L.V Sympathy!! .... or Sympathy for the Devil

Steve bboyminn at yahoo.com
Tue Dec 11 19:20:20 UTC 2007


No: HPFGUIDX 179804

---  "logistis_20" <logistis_20 at ...> wrote:
>
> I see all of you in the times that talk about the dark lord 
> as the most terrible person.
> 
> I do not disagree with you in some point. But I believe that
> all that happened because he was truly trying to be someone.
> 
> He was been raised with no friends. Nobody loved him! And he
> tried to become someone!! So he made the Horcruxes! ... 
> nobody have done this before! He will be written in the books
> of history!!!
> 
> But he could not understand that with that he would not have
> feelings. Feelings come from our soul! That's happened in my 
>opinion.
> 
> Please forgive my English.
> 
> logistis_20
>

bboyminn:

To a limited extent I agree. In the following post I 
touched on 'Sympathy for Voldemort' -

"The Core of the Elder Wand and other new JKR explanations"
http://groups.yahoo.com/group/HPforGrownups/message/179748

Which was a response to someone complaining that the author
did things that made Voldemort sympathetic.
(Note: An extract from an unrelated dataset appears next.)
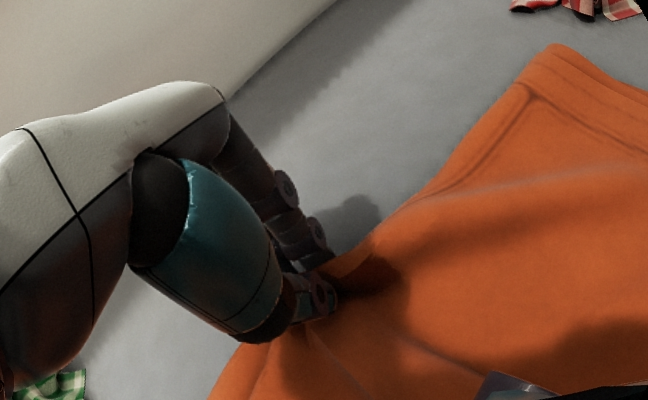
But I think it is important not to confuse sympathy, 
explanation, and understanding with forgiveness. Just 
because I can explain what motivated a person to commit
a crime, doesn't automatically make that crime excusable.

Actions are a result of choices. I am frequently annoyed
by poor underprivileged people complaining about no one
giving them a change. But they are given many chances and
many resources to improve their lives that they simply don't
take. Education being the best example. 

And many people in the same or worse situations find a way to
work themselves out of poverty. The keyword being 'work'. 

So, while I have sympathy for Voldemort, while there are
explanations for who and what he was, those explanations
do not absolve him of his crimes. They help us understand
and pity him all the more, but he made choices and he
must stand up and face an accounting of the choices he
made. 

Voldemort, with his brilliance and magical talent, could 
have worked his way to a very prominent social, economic,
and political position in the wizard world. He could have 
had wealth, fame, and power. Yet, instead, rather than 
/earn/ wealth, fame, and power, he chose to try and take
it by force, and that choice was the source of his 
destruction.

The same is true of those who try to solve poverty by crime.
Their choices are the seeds of their destruction. 

So, while I understand and sympathize with Voldemort, and
can even find spiritual forgiveness for him in my heart,
I do not have social, legal, or moral forgiveness. He 
made choices and must face the consequences of those 
choices. In his case, an endless chain of bad choices
lead to his untimely death.

I feel sympath for Voldemort because I see how much he
could have been, if only he had made different choices.